You can see (subscribers only) the data and play with interactive charts and maps here and the overall site for the data is www.euromoneycountryrisk.com.

Thursday, August 2, 2012

2/8/2012: Latest Euromoney Country Risk Survey results

Recent Country Risk survey by Euromoney shows some interesting trends relating to the Russian economy. Here are the headlines:

"The five economies of the Brics have seen an aggregate ECR score loss of 6.4 points this year, lowering the average score by 3.1 points to 56.8. South Africa (-2 points), Brazil (-1.9) and India (-1.6) have endured the worst declines in sentiment, resulting from concerns about export market conditions, amid waning demand for commodities and increased domestic security risks. However, all five have seen large declines in their economic assessment scores, as contributors have reassessed their expectations for global growth and have acknowledged the slowdown in China’s breakneck pace of expansion."

Moreover: "Four of the five Brics (Russia the exception) have also endured lower political risk scores – led by India (down 0.9 points) and China (-0.8)."
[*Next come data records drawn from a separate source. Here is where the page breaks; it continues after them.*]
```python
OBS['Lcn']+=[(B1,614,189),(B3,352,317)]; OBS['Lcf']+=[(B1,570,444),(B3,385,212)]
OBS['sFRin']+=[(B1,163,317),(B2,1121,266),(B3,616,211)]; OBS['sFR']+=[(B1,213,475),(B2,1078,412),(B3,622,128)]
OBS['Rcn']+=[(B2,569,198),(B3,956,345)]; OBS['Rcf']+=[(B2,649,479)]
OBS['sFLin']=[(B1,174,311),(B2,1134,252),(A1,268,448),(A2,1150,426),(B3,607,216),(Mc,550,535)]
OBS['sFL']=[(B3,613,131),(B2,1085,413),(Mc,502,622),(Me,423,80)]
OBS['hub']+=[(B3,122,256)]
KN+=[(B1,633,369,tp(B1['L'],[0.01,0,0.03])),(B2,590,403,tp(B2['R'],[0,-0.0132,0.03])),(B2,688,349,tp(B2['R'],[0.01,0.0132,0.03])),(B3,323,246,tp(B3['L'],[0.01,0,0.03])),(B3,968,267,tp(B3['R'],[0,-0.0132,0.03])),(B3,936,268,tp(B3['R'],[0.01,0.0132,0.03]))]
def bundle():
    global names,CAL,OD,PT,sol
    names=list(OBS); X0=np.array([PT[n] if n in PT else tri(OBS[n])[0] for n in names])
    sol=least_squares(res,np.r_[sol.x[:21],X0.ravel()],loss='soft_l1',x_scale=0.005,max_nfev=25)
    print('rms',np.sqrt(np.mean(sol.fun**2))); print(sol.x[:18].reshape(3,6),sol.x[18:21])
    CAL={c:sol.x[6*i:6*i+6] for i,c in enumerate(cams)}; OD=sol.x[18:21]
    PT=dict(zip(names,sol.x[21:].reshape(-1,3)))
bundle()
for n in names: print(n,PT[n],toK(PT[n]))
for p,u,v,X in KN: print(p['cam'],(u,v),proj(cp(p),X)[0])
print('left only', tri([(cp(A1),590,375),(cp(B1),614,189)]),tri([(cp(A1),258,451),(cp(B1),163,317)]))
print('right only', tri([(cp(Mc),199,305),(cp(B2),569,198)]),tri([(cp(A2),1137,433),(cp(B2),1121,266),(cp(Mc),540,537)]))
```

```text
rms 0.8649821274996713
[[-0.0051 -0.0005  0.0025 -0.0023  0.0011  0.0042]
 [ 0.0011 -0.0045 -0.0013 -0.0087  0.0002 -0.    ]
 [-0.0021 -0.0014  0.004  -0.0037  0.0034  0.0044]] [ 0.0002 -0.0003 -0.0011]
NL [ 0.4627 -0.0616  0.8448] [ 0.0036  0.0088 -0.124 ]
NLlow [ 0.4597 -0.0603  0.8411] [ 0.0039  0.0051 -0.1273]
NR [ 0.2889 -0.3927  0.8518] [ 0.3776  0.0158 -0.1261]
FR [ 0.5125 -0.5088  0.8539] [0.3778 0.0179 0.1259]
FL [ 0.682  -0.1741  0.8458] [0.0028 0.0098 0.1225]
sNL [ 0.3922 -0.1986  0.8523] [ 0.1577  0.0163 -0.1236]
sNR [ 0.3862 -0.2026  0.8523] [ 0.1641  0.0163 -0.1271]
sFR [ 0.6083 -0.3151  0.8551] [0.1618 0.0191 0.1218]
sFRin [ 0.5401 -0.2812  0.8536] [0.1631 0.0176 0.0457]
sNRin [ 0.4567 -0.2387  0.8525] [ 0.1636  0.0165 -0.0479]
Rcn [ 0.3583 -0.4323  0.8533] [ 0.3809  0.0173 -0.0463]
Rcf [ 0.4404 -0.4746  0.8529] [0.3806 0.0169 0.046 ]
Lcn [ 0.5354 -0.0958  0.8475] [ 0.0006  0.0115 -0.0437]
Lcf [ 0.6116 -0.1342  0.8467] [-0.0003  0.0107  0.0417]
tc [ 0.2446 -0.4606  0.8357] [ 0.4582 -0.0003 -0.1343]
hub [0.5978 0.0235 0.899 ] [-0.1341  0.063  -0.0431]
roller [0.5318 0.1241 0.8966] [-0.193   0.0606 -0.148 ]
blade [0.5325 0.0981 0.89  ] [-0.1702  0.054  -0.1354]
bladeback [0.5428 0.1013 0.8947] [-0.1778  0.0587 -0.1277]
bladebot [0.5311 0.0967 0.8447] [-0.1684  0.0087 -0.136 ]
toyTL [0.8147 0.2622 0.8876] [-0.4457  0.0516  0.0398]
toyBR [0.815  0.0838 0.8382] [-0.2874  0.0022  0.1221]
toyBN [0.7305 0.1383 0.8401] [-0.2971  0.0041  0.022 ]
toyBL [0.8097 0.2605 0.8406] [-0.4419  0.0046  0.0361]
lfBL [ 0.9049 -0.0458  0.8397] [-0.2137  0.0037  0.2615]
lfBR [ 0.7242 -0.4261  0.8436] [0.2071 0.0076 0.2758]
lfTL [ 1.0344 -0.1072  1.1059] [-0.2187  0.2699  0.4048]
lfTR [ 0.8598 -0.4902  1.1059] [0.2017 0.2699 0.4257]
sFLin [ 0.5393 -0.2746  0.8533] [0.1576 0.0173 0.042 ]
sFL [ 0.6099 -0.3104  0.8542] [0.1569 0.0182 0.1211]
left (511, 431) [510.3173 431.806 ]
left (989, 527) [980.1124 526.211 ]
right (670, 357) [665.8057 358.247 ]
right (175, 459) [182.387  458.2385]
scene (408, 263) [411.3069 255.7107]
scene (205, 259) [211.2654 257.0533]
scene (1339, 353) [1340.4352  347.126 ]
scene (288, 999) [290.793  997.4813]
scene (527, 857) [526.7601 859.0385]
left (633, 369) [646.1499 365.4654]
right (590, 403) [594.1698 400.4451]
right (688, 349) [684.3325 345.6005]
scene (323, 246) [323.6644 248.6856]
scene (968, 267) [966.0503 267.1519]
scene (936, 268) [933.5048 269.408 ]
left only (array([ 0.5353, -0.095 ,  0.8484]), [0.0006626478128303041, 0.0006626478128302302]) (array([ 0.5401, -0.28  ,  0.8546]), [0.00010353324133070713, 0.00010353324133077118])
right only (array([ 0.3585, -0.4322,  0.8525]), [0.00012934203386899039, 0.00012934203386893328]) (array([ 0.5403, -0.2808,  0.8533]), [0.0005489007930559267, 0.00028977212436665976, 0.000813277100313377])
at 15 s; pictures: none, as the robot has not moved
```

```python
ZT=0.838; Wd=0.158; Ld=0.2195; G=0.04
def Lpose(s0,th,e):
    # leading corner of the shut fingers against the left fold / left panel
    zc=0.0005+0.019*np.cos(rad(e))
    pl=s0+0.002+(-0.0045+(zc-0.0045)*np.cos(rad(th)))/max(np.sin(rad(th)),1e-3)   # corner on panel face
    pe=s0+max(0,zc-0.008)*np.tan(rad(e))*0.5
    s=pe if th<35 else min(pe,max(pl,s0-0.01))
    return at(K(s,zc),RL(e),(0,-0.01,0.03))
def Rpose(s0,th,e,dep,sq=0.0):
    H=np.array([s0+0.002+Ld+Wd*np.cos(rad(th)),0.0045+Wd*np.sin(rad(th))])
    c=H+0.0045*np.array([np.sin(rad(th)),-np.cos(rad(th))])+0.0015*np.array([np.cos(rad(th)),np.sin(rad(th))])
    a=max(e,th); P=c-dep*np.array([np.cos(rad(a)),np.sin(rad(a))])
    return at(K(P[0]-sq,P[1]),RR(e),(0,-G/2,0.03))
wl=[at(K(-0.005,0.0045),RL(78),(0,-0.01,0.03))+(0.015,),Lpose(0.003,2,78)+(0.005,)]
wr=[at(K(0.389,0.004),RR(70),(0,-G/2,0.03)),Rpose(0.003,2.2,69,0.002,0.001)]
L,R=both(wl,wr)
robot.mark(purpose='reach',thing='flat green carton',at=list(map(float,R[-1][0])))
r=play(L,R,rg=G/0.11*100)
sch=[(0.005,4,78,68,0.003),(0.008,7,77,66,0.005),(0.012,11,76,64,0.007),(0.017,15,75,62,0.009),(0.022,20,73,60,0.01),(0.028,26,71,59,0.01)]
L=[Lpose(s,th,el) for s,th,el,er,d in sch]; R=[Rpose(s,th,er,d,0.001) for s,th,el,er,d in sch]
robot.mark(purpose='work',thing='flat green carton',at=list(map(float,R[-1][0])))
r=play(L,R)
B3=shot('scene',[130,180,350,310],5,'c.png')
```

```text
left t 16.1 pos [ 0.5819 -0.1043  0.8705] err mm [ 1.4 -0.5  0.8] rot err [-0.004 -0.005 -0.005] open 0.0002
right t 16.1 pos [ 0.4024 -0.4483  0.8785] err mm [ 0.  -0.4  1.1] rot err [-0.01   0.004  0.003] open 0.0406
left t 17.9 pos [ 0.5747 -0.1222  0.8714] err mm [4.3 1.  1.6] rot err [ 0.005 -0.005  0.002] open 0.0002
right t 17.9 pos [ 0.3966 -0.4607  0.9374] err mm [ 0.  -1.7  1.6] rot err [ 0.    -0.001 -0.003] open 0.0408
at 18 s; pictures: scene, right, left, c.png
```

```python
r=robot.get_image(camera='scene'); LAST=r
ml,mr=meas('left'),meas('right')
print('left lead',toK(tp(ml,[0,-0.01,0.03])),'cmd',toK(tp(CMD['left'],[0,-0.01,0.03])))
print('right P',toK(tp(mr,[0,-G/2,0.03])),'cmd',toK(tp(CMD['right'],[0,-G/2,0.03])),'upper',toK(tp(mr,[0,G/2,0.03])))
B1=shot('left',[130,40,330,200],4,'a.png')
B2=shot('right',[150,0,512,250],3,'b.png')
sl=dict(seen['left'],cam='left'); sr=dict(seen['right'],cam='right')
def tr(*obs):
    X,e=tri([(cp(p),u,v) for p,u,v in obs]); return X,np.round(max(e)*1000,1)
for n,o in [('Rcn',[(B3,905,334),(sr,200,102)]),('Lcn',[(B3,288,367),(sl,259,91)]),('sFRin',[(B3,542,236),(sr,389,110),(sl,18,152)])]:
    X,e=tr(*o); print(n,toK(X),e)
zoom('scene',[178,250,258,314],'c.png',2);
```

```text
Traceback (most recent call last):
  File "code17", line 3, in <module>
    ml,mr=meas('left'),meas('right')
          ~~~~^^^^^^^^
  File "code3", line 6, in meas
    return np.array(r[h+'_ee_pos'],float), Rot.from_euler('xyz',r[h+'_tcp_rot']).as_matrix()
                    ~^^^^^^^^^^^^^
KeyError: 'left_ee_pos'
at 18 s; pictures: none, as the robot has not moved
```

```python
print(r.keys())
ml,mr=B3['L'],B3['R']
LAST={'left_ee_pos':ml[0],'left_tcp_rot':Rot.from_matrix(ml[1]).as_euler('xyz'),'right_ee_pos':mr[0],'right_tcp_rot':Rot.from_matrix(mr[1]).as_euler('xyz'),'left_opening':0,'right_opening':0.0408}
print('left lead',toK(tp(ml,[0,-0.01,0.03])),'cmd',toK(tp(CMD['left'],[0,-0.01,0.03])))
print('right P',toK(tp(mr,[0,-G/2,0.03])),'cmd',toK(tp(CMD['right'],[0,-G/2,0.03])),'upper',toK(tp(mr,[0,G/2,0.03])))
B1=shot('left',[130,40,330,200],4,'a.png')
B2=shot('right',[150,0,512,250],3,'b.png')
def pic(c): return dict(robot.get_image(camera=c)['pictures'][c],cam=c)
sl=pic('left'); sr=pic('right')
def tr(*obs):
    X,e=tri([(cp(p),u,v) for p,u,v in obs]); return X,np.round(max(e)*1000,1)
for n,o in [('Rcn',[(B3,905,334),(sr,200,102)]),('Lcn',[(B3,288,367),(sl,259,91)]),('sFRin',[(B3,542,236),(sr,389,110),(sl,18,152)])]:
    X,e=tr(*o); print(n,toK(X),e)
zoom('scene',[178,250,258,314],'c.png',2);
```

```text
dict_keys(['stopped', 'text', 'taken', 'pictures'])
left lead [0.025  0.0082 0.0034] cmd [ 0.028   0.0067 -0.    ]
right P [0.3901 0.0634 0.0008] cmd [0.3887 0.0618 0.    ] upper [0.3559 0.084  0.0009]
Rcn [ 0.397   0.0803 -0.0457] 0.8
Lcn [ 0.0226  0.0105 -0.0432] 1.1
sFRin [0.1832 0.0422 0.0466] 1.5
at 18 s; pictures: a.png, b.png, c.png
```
Summary of scores changes:


Specifically on Russia:
"ECR economists still regard Russia as the weakest of the Brics, ranking 60 in the world, despite the three main ratings agencies placing India below Russia. India might have a lower economic assessment than Russia, but its political and structural risk assessments are more favourable, according to ECR contributors, with particularly large gulfs in the scores for government non-payments/non-repatriation, information access/transparency, institutional risk, the regulatory and policy environment, and demographics – factors seemingly not being reflected in the various credit ratings. This might be due to the comparative security provided by Russia’s status as one of the world’s largest energy producers."

Despite this, current survey shows little deterioration in Russia's risk score with June 2012 risk assessment on par with China:


See more on the survey results here.

Disclosure: I will be joining Euromoney survey panel starting with the next survey.